Student Persistence: A Decline for Spring 2021 Enrollments?
The National Student Clearinghouse (NSC) provides enrollment reporting from colleges and universities that educate approximately 97% of all college students. Several times a year, they issue reports utilizing the aggregated data submitted by its institutional members.
Last week, the NSC issued a report about college student persistence that looks at the enrollment and re-enrollment data from the Fall 2019 first-time freshmen. The big headline is that only 74% of those first-time freshmen returned to college for their second year. This represents an unprecedented 2% drop for the first time since the NSC started tracking this data in 2009. The number was the lowest return rate recorded since 2012.
Community college students recorded the steepest year-over-year decline at 3.5% with an overall re-enrollment rate of 58.5%. On a positive note, the percentage of freshmen who transferred to another institution after their first year declined from 9.2% to 7.97%.
As usual, there was a notable difference between the retention and persistence rates of full-time versus part-time students. Out of the overall student persistence rate of 73.9%, full-time students persisted at an 80.9% rate while part-time students persisted at a 48.0% rate. Full-time students’ persistence rates declined 1.6% and part-time students’ persistence rates declined 4.3%.
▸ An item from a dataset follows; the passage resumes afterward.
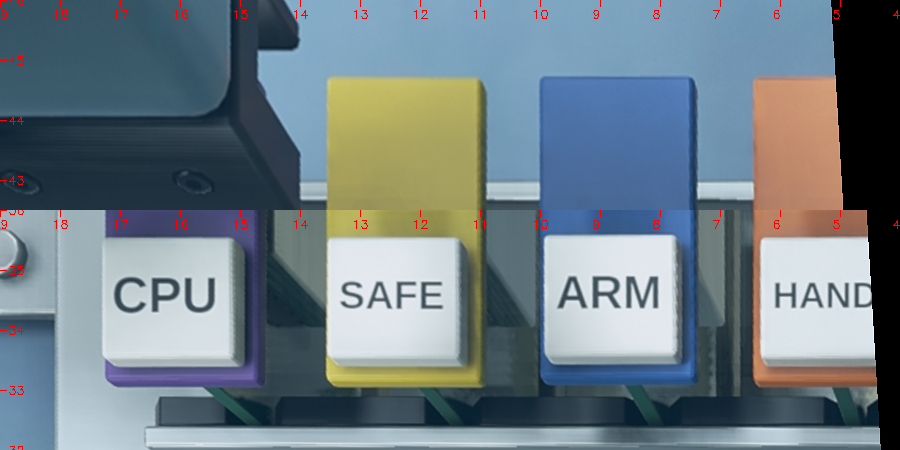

There continues to be a sizable persistence gap by race and ethnicity. The highest persistence rate was achieved by Asian students at 86.5%, and the lowest was achieved by Black students at 64.9%. White students achieved a 79.3% persistence, and Latinx students achieved a 68.6% persistence.
There is a breakout of persistence by age group, but given the definition, I believe the groupings behave more along the lines of the full-time and part-time students. The NSC has separated the age groupings by age 20 or younger, ages 21-24, and ages 25 and older.
When you think about it, it’s unlikely many students 21 or older would have been freshmen in the fall of 2019 unless they were part-time. Sure enough, the 20 and under grouping persisted at a 78.5% rate, the 21-24 persisted at a 46.8% rate, and the 25 and older group persisted at a 44.5% rate with the first group matching the full-time rate and the latter two groups closely matching the part-time rate.
The report provides persistence data by type of institution. Institutions are organized into four-year public, two-year public, four-year non-profit, and four-year for-profit.
Not surprisingly, there is a marked decrease in persistence between full-time and part-time students other than at for-profit institutions where the rates are similar because the for-profit full-time persistence rate is lower than the other institutional category full-time rates. Rather than speculating on the reason why that is the case, I plan to ask some of my fellow retention and persistence researchers what they believe may explain this difference.
Among the five most popular undergraduate majors at four-year colleges, engineering experienced the highest persistence rate at 92.2%, followed by:
- Biology and biomedical sciences (91.3%)
- Health professions and related clinical (89.0%)
- Liberal arts and sciences (88.1%)
- Business, management, and marketing (85.6%)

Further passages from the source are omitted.